My article concludes: "Given current U.S. trends toward living, working and playing alone, the infrastructure of American cities could benefit from resembling a little more the monad-welcoming floating world of the Japanese city". It's a rather provocative statement, and I'm not at all sure how possible it could be. I mean, sure, one aspect of America has always been its genius at incorporating bits from other cultures into its mosaic. Just as they've been Italianized, Irishized or Lithuanianized, bits of American cities have certainly been "Japanized": sushi bars have sprung up, Japanese bookstores and supermarkets appeared, whole parts of the West coast have become Pacific Rim Asia Towns.

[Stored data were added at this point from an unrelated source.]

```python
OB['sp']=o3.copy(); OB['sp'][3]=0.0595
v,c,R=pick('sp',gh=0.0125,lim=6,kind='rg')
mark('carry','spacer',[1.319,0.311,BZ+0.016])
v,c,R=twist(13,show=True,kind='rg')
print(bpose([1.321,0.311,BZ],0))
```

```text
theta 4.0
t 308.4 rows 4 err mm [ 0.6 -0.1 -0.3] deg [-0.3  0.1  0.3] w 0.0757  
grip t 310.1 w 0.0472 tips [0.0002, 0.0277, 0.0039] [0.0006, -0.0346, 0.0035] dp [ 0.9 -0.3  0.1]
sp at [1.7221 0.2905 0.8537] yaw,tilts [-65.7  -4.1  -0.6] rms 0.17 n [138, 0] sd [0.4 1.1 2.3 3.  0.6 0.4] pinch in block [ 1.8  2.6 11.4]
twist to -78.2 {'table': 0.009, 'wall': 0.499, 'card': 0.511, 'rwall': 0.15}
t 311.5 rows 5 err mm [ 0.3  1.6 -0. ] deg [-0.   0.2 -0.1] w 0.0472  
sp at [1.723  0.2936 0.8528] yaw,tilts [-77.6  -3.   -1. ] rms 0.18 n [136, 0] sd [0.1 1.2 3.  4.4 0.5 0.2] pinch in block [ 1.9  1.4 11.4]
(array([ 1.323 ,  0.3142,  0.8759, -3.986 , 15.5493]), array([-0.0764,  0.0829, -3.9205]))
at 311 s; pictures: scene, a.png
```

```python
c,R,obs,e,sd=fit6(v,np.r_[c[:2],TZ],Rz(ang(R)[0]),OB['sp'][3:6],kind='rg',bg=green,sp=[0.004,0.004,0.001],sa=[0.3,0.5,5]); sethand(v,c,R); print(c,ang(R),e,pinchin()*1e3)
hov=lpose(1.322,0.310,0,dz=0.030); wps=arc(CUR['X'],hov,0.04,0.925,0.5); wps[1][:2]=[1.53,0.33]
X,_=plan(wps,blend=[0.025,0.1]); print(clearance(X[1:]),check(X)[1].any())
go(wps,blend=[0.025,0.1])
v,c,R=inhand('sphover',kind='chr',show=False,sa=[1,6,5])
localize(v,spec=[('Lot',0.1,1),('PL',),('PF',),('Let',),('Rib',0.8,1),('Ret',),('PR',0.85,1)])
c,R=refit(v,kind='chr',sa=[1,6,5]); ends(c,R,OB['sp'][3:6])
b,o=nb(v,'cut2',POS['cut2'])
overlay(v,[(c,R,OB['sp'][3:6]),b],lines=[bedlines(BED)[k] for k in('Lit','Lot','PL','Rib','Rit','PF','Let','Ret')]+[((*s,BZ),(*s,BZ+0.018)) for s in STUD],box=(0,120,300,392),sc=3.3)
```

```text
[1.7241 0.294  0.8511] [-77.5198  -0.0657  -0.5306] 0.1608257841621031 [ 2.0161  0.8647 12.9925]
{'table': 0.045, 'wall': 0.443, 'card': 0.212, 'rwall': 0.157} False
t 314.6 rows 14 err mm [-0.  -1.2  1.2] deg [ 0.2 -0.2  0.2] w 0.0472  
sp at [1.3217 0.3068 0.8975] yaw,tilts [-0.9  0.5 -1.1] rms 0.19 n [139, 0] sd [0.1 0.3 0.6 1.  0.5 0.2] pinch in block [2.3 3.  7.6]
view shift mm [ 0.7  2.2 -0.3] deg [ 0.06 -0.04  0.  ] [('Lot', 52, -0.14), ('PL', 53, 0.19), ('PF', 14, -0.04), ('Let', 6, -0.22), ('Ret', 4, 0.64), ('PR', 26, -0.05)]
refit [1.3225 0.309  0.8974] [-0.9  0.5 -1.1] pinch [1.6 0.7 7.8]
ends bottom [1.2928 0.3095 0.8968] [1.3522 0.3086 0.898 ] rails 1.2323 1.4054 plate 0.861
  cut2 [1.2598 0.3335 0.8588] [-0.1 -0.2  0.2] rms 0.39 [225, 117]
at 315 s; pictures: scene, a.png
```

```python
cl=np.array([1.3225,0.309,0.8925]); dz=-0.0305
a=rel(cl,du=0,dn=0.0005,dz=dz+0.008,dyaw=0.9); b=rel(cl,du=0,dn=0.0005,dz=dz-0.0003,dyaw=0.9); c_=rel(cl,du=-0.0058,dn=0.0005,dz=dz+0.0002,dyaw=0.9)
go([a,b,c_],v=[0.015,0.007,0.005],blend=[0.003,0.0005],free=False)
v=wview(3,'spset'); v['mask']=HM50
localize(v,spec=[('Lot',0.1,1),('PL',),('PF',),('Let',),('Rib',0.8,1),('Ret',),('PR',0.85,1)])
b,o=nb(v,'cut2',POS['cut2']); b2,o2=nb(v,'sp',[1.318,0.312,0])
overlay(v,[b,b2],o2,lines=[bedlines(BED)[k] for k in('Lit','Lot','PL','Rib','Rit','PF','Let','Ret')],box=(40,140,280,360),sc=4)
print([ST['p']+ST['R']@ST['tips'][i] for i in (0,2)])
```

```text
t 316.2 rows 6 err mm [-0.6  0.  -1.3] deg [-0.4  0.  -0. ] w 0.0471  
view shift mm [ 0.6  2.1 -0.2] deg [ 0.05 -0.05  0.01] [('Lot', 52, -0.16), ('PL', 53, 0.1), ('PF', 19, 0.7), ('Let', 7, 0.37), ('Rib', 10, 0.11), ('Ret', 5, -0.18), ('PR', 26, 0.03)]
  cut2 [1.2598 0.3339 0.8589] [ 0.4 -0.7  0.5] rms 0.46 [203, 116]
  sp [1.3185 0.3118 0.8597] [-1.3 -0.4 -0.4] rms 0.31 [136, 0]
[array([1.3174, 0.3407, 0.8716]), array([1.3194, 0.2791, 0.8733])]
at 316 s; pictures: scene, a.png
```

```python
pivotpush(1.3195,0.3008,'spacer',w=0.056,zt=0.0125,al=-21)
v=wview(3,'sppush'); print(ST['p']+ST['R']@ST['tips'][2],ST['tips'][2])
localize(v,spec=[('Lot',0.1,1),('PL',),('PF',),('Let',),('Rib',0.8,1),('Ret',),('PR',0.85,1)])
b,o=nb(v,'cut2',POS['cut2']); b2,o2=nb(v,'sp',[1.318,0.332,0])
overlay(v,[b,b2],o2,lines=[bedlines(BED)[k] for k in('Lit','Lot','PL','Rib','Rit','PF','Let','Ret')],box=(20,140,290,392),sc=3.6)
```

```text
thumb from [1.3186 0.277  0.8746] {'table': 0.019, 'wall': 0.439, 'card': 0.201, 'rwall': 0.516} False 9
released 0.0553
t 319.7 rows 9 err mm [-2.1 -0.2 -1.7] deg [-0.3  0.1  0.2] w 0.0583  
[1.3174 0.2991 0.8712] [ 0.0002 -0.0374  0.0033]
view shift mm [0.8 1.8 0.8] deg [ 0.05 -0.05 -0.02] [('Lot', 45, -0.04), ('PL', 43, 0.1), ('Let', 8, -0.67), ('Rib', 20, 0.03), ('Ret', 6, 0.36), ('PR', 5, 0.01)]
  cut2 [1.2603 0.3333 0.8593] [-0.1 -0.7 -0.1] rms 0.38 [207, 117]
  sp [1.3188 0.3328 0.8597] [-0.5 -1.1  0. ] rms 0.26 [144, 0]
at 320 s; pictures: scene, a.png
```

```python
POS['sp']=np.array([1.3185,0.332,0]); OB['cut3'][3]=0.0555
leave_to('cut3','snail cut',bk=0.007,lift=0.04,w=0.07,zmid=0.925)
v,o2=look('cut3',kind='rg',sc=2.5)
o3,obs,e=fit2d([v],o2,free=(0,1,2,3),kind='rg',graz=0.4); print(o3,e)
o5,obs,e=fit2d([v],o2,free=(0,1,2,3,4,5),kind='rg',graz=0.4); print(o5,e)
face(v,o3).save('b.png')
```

Like the Bowie character in "The Man Who Fell To Earth", some people have even opted to furnish their American homes in Japanese style. This week I'm staying in just such a place here in New York, a kind of culture-shock depressurization chamber between Japan and America: it's the apartment I mentioned in a previous Wired column:

"A grad student named Karl Haley read a blog entry I wrote entitled Japanize your ass! and decided to kit out his tiny apartment in New York's Lower East Side with Japanese technologies: a Toto S300 Jasmine washlet toilet, a Zojirushi 3-liter "Panorama Window" Micom Electric Dispensing Pot, a Neuro Fuzzy rice cooker, a kotatsu (a low table incorporating an infrared heater and canopy), and a robotic iJoy 100 massage chair."

The apartment does indeed contain these Japanese marvels, and others. It's all the more reassuring to me because it's on the same side of the same street where I lived between 2000 and 2002, though slightly further north than the Chinatown block I lived on. A mere three blocks south, most of the signs on the street are in Chinese, most of the faces you pass Chinese. And although it may seem unreasonable or unfair to ask a society as multi-ethnic as the US to "Japanize its ass", it's precisely this chameleon side of the US -- the fact that it's a huge patchwork quilt of ever-shifting immigrant groups, loyalties, languages -- which allows it to be the subject of all sorts of speculations and projections, including my own orientalist ones. And since immigration, wholesale importation, ethnic and special interest lobbying has always played a part here, Americans by and large take recommendations like "Japanize your ass!" in good sort. After all, what could be more American than being... less American?

Japan is less collectivist than america

Date: 2006-03-01 08:05 am (UTC)
From: (Anonymous)
Image (http://img139.imageshack.us/my.php?image=hpim03603op.jpg)

I know, it sounds abosultely shocking to you, but here are a few quotes from my organizational behaviour textbook:

"One notable observation in Exhibit 2.4 is that people in Japan are less collectivist than most cultures. This is in stark contrast to statements in many cross-cultural books that Japan is one of the most collectivist countries on the planet! The problem was that a major study over 20 years ago identified Japan as collectivist, but measured collectivism in a way that bears little resembalnce to how the concept is usually defined.* Subsequent studes have reported that Japan is relatively low on the collectivist scale, but this truth has been slow to take hold"

"Individualism: The extent to wich a person values independence and personal uniqueness.
Collectivism: The extent to which people value duty to groups to which they belong, and to group harmony."

Paraphrased: "Collectism and Individualism are actually unrelated values, this is a recent develpment.**"

* (A whole bunch of quoted studies, ** is one of them)
** D. Oyserman et al., "Rethinking Individualism and Collectivism."